Predicting problems before they arise
The system does more than regulate temperatures. By monitoring performance, Koole can flag issues before they become complaints. When that data is pushed into Maxxton’s Operations Manager, a work order is created automatically. Maintenance staff view the task in the same app they already use for housekeeping and repairs, rather than switching to a separate tool.
This predictive maintenance reduces energy waste and removes the cycle of complaints, logging and callouts. Staff spend less time reacting and more time maintaining smooth operations. As one example, engineers have been able to repair a boiler while the guest is still enjoying hot water, preventing the dreaded cold shower moment. Once you’ve seen the impact on energy use and guest satisfaction, the next step is scale.
Pilot to park-wide rollout
Koole’s approach is simple: start small, then scale up. A pilot doesn’t just measure saving; it shows how well the hardware integrates with Maxxton’s software in your daily workflows. Your staff learn to trust the dashboards and alerts. Once the process is proven, you can roll it out across dozens of units with confidence. In many cases, entire parks of 150 or more accommodations have been fitted after a successful test.
This focus on onboarding matters. Guests expect sustainability not to mean inconvenience. A system that saves energy but leaves people feeling cold won’t succeed. Climate control works because it balances both goals: it lowers costs without lowering comfort. And those results don’t just stay in your systems. They provide the proof that today’s travellers are asking to see.
Turning data into guest trust
Travellers say they want sustainable options, yet nearly half admit they can’t tell which accommodations genuinely deliver. At the same time, 43 per cent are willing to pay more when they see proof. That puts the advantage firmly with parks that can show measurable results.
Climate control provides that proof. The data is clear: six-person units save up to 15%, eight-person units over 20%, and the largest accommodations more than a third. Those reductions translate into lower energy bills, fewer emissions, and smoother daily operations. Guests feel the comfort, while operators see the difference in both reviews and budgets.
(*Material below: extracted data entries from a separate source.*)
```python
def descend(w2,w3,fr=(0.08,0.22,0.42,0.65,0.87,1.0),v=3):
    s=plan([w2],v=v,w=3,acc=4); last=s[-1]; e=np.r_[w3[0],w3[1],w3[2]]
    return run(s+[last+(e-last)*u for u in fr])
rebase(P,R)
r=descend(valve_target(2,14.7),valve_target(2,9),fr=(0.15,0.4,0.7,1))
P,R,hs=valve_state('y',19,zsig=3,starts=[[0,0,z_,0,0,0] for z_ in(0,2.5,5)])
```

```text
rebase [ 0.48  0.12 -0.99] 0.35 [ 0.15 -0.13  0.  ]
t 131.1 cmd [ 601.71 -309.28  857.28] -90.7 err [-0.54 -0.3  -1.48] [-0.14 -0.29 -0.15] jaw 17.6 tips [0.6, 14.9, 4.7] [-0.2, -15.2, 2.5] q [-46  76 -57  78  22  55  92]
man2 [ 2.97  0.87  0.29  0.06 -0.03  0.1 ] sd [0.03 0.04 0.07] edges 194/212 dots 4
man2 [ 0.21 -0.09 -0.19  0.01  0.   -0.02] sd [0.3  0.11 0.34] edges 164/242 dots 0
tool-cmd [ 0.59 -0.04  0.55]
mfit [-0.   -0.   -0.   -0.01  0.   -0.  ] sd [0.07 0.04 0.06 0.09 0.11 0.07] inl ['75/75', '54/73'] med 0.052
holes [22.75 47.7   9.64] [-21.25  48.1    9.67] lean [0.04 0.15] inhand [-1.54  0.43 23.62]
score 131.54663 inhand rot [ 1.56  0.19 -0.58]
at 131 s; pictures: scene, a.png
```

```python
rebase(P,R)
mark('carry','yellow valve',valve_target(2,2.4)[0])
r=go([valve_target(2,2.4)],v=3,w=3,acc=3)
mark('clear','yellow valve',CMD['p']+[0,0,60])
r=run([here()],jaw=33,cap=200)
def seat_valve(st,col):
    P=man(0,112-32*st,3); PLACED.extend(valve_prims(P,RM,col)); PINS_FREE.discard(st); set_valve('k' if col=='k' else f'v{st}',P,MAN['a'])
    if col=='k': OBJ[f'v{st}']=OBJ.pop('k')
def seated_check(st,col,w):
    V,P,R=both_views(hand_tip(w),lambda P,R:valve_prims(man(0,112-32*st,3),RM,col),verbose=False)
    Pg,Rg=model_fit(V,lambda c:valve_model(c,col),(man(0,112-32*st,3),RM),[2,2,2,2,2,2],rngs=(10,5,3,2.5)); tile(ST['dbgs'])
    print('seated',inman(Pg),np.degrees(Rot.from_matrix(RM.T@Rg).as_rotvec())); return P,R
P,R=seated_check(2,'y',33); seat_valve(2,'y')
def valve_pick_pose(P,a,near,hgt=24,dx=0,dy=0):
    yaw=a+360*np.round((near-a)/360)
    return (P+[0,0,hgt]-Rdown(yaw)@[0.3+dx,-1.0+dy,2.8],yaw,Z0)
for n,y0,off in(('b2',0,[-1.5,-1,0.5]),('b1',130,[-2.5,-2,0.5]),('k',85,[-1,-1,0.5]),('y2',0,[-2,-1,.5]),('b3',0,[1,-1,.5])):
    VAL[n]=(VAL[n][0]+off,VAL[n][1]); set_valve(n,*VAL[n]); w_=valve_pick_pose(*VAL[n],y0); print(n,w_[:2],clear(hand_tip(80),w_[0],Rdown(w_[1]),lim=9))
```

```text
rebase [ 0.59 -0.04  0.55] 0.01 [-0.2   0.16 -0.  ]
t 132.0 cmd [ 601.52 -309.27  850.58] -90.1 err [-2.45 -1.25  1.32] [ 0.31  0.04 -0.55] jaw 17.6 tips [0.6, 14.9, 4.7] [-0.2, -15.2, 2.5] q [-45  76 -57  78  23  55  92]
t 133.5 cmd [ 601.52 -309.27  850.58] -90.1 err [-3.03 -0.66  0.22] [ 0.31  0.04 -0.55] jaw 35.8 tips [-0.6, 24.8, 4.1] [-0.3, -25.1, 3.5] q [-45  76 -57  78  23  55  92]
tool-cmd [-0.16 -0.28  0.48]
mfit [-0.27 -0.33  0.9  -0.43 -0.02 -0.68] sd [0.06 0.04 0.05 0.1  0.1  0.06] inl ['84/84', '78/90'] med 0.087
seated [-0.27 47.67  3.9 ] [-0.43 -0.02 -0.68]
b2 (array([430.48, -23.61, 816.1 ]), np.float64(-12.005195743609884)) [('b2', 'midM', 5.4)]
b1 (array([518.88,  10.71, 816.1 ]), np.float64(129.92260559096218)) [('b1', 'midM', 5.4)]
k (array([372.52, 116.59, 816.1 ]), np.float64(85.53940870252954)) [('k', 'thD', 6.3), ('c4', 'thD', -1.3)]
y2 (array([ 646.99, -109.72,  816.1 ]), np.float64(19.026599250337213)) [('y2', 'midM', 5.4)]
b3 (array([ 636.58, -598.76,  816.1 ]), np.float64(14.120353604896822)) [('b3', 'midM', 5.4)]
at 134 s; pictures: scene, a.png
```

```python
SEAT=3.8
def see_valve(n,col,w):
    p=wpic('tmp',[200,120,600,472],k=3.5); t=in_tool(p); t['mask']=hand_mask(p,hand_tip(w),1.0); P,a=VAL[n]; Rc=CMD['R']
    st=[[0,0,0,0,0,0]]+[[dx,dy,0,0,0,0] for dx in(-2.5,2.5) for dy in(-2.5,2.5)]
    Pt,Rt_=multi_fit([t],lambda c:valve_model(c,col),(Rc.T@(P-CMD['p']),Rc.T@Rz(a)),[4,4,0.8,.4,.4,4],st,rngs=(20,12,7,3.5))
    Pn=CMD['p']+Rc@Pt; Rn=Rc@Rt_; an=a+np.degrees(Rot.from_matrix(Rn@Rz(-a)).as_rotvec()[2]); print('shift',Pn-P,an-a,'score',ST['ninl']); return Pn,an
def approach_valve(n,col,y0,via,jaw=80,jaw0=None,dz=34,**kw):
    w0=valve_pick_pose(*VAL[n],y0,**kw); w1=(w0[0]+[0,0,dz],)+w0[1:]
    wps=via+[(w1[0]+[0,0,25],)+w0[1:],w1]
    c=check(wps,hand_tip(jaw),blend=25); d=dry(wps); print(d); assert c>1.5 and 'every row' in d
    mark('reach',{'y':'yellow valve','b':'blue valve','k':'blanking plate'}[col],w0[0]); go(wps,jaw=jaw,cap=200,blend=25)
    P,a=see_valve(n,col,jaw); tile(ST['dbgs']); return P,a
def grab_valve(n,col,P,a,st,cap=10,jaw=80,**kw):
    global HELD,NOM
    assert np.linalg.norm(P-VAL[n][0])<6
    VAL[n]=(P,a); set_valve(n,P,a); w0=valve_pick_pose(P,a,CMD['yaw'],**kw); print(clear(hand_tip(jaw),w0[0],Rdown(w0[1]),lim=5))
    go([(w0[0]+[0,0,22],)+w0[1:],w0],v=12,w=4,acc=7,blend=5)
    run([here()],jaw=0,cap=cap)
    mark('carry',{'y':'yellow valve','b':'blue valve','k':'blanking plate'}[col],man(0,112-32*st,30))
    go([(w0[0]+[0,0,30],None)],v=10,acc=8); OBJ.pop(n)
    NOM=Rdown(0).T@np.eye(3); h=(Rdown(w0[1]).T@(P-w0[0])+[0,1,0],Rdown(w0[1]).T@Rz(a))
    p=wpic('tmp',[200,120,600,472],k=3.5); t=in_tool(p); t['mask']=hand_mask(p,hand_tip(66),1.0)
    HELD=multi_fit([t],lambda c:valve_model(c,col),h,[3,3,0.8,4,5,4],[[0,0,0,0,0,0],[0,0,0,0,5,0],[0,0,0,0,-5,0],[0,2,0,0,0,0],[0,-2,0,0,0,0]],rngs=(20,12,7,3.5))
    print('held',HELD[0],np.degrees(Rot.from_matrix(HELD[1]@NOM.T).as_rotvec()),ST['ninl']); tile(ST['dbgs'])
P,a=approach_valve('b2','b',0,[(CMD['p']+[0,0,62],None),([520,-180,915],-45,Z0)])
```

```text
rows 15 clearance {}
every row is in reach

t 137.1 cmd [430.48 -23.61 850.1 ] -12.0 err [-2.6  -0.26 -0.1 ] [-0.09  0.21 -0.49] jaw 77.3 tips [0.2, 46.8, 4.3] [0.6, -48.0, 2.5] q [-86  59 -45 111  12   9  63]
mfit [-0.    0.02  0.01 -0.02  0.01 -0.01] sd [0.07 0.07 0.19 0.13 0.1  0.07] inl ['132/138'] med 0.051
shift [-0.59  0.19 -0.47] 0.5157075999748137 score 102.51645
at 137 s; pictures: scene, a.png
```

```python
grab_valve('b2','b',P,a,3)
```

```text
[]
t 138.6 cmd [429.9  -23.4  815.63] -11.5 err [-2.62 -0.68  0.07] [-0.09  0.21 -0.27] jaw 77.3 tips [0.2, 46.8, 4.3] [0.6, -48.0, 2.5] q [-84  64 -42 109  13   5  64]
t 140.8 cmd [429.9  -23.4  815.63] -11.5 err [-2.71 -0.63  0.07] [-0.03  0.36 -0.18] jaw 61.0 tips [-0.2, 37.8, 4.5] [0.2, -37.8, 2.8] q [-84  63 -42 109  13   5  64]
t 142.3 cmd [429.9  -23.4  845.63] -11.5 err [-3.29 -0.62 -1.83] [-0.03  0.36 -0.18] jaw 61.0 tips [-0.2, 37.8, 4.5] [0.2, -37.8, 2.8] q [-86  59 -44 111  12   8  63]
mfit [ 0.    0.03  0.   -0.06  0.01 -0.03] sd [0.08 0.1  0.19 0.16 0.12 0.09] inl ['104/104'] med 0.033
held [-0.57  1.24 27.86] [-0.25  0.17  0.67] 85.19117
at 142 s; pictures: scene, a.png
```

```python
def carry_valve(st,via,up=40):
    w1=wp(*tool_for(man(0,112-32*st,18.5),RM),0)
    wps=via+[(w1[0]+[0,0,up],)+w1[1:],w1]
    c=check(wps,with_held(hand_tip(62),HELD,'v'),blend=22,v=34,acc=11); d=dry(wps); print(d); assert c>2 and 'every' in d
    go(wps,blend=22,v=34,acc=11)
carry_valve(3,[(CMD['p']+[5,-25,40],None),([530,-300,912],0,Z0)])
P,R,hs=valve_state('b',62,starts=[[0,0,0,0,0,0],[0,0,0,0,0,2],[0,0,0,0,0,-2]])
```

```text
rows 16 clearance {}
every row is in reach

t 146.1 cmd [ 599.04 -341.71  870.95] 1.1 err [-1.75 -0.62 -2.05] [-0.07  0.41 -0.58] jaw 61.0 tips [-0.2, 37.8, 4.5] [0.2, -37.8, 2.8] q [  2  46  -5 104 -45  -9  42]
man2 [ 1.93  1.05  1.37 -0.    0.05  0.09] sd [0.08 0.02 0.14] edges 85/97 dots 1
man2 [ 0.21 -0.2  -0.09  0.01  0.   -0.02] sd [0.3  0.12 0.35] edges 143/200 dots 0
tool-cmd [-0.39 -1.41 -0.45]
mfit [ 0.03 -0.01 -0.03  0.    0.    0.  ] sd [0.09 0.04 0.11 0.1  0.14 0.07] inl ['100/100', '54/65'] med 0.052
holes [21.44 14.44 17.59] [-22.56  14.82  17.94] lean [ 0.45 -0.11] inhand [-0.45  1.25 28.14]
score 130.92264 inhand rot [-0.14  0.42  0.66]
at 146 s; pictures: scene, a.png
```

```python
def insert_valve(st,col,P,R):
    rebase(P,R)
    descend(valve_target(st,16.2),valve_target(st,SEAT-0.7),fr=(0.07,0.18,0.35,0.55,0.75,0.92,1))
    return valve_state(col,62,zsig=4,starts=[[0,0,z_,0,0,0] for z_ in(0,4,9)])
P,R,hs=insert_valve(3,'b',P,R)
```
Nearly three-quarters of travellers say action on sustainability can’t wait. For operators, that urgency is an opening. Invest now, and you lead on cost savings, on guest trust, and on impact. Delay, and the gap will only grow.
Climate control shows that efficiency and experience don’t compete; they strengthen each other. For your park, that means higher margins and a clearer sustainability story. For your guests, it means a holiday where the welcome stays warm, and the footprint stays small.